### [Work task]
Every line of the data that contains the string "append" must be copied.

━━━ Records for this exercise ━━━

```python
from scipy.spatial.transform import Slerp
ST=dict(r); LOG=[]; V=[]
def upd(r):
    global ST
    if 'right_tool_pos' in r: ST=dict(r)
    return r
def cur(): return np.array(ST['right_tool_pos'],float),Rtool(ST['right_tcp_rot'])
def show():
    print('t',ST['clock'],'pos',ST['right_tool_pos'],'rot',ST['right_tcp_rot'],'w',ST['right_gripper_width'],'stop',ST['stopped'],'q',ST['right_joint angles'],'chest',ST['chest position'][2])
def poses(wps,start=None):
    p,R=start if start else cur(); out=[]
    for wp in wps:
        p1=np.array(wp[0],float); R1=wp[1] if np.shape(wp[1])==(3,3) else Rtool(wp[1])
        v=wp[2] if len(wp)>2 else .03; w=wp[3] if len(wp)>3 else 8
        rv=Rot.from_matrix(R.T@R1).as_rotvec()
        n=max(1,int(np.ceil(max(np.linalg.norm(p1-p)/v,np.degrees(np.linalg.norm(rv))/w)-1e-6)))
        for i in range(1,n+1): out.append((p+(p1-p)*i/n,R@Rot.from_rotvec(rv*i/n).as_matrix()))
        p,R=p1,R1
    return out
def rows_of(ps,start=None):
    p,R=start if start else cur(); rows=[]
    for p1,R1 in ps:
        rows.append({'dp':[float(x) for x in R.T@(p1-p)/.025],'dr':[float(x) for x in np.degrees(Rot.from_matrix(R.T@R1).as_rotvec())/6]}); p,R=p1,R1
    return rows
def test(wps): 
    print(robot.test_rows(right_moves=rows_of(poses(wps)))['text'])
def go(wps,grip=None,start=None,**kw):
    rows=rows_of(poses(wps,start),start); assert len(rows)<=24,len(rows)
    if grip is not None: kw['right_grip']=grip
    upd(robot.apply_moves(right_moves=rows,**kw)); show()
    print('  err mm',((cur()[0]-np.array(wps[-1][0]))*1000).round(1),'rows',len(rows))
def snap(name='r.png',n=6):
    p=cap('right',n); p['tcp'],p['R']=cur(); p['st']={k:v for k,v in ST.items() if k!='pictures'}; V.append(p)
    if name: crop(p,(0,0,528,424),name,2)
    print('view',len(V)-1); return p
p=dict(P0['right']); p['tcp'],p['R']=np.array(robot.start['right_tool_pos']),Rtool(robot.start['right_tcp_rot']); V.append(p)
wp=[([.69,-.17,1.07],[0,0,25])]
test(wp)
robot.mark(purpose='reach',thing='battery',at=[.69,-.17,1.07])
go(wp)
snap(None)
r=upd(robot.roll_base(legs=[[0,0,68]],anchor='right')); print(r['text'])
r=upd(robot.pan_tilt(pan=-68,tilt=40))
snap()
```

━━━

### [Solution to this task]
        for i in range(1,n+1): out.append((p+(p1-p)*i/n,R@Rot.from_rotvec(rv*i/n).as_matrix()))
        rows.append({'dp':[float(x) for x in R.T@(p1-p)/.025],'dr':[float(x) for x in np.degrees(Rot.from_matrix(R.T@R1).as_rotvec())/6]}); p,R=p1,R1
    p=cap('right',n); p['tcp'],p['R']=cur(); p['st']={k:v for k,v in ST.items() if k!='pictures'}; V.append(p)
p=dict(P0['right']); p['tcp'],p['R']=np.array(robot.start['right_tool_pos']),Rtool(robot.start['right_tcp_rot']); V.append(p)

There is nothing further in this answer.